Due to our scale, we are able to pass on lower prices to customers. In most companies, they are only using 20 to 30 percent of their server capacity. In the cloud, we smooth out the peaks and troughs. We utilise infrastructure several orders of magnitude higher than any customer would. So we have a better profit structure, and we can pass on lower prices to customers.

iTnews: Microsoft Azure and Salesforce.com already have data centres offering cloud computing services out of Singapore. How do you intend to compete with them?

AJ - We've always believed there would be a lot of other player perusing this space.

First, what is different about what we do is that when we started this business seven years ago, we knew we were very good at running services deep in the stack, and very good at running reliable data centres that are scalable and cost-effective. And we are much better than that now than four years ago - there is an experience factor there.

Second, customers don't want us to choose which operating or development platform they should use.
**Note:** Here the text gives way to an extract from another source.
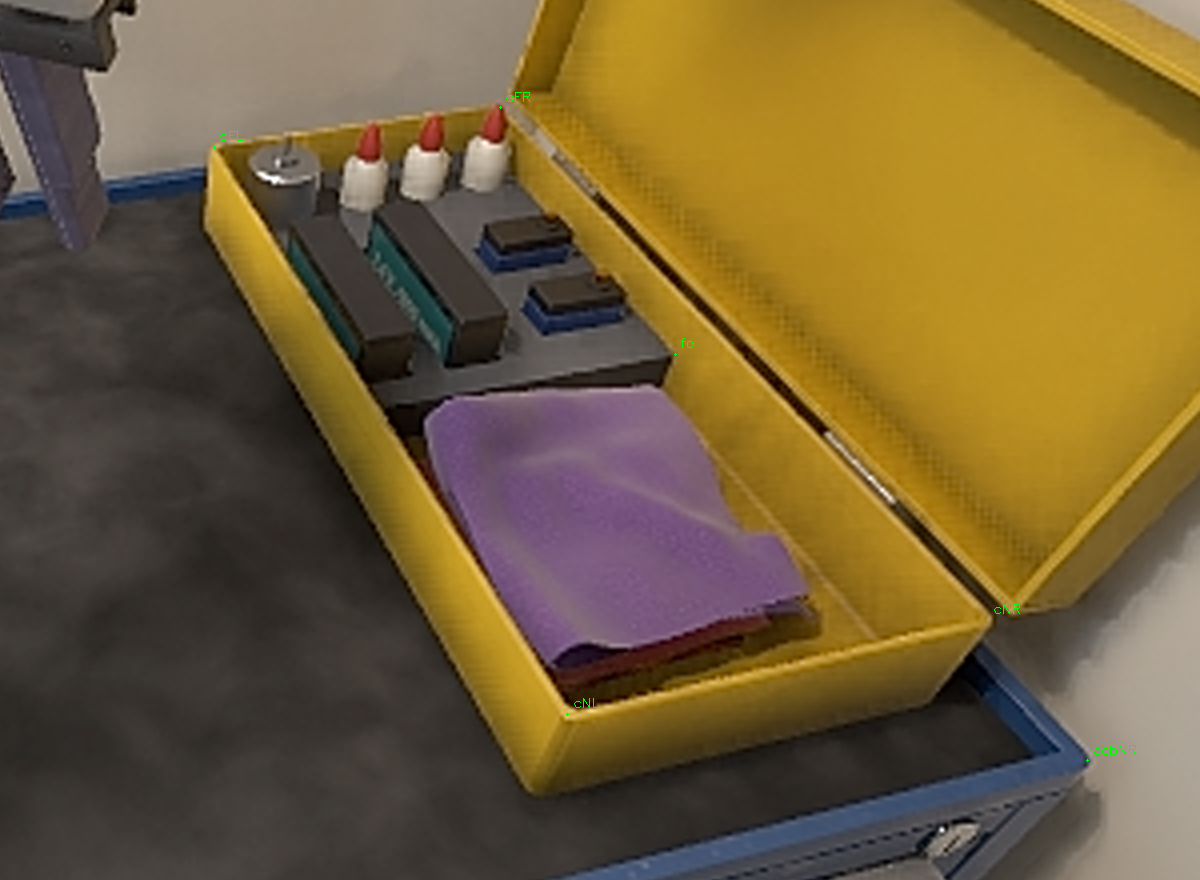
From the get-go we decided that, unlike some of our competitors, we support all the platforms.

iTnews: Is their still room for product innovation in the public cloud or have we made server computing a commodity?

AJ - I believe that in the fullness of time, companies won't want to own data centres. The small number that do will have a smaller footprint than they do today.

I do believe that this will be a high volume, low margin business. We came out of retail first, we understand that kind of business. But it will be interesting to see how many software companies, familiar with high margin businesses, will be comfortable to compete in such an environment.

In this environment, you think about costs and prices very differently.